For my LOR’s, the doctor who wrote my LOR asked for my resume and a bit more detail about what I’ve done on a volunteer basis. I had worked with him for a couple of years. One professor was the head of our post-bacc program, therefore had access to my original application to the program and all my grades, and had taught me in one course, and he asked for a resume/CV, as he wanted to talk a lot about me as a whole person. The other had taught our 30-odd post-bacc class chemistry I and II over the summer in 9 weeks so had MANY hours in class with us, and office hours, and study sessions, and had kept “notes” on us during the year…including if we were helping other students and similar things indicating our personality and character as well as our academics, and wrote his letter strictly from his interactions with me in class. Figured each would give a good, if somewhat different picture.
So what they have to say about you may vary and what they want from you may vary. I would NOT give them my personal statement generally, because the medical school admissions committee will be reading it and you don’t want your LOR to just echo your personal statement as if you wrote the LOR. A brief restatement of what is important to you about pursuing medicine would, however, probably be helpful to your letter writers.

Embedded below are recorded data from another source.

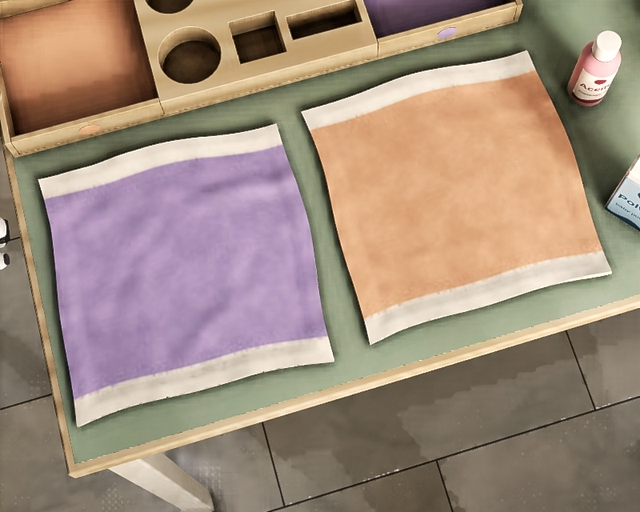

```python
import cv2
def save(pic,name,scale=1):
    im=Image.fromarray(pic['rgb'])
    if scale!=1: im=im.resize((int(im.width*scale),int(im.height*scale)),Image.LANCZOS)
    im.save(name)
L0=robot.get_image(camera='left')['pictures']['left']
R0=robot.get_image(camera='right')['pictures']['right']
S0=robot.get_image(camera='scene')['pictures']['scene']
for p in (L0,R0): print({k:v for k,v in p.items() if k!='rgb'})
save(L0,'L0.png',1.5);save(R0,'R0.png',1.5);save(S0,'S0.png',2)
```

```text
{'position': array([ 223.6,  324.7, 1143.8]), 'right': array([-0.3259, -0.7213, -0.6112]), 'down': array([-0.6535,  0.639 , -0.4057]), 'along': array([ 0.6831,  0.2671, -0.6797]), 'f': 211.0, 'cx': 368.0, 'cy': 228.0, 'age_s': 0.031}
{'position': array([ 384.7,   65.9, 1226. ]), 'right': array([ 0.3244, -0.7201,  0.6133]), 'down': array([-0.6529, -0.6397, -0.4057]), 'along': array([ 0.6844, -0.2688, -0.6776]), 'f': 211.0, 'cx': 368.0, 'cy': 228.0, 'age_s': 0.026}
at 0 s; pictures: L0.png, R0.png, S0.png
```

Finally, someone else clued me in to this beforehand - request the LOR, and if you are using a letter service to which they can send the LOR, mail them an addressed and stamped envelope to do so (this will make it as easy as possible for them). Then if they haven’t sent it out in a week or two, you can contact them and thank them again for agreeing to do this for you, and gently remind them of the date you need it by. Finally, DEFINATELY send a thank you note (not email) to each person who writes you a LOR. It would also not be amiss to send them another note when you are accepted to medical school telling them how it all turned out and thanking them again (although not required, this is extra nice).
Thank you so much for your reply, Kate! I hadn’t considered the caveat you presented about the personal statement. I will stop stressing about getting that done right now and just focus on requesting to meet with my profs to discuss the possibility of them writing for me. The timing is a bit weird being on the school’s cohort for 2012 - we didn’t get permission to begin requesting letters until the week of finals, and the deadline to request is 2 weeks after the spring semester starts. This means trying to track down profs during the winter break. I hope it’s ok to contact them initially through email to set up an appointment?
I’d think that would be not only ok, but the expected way to set up a meeting.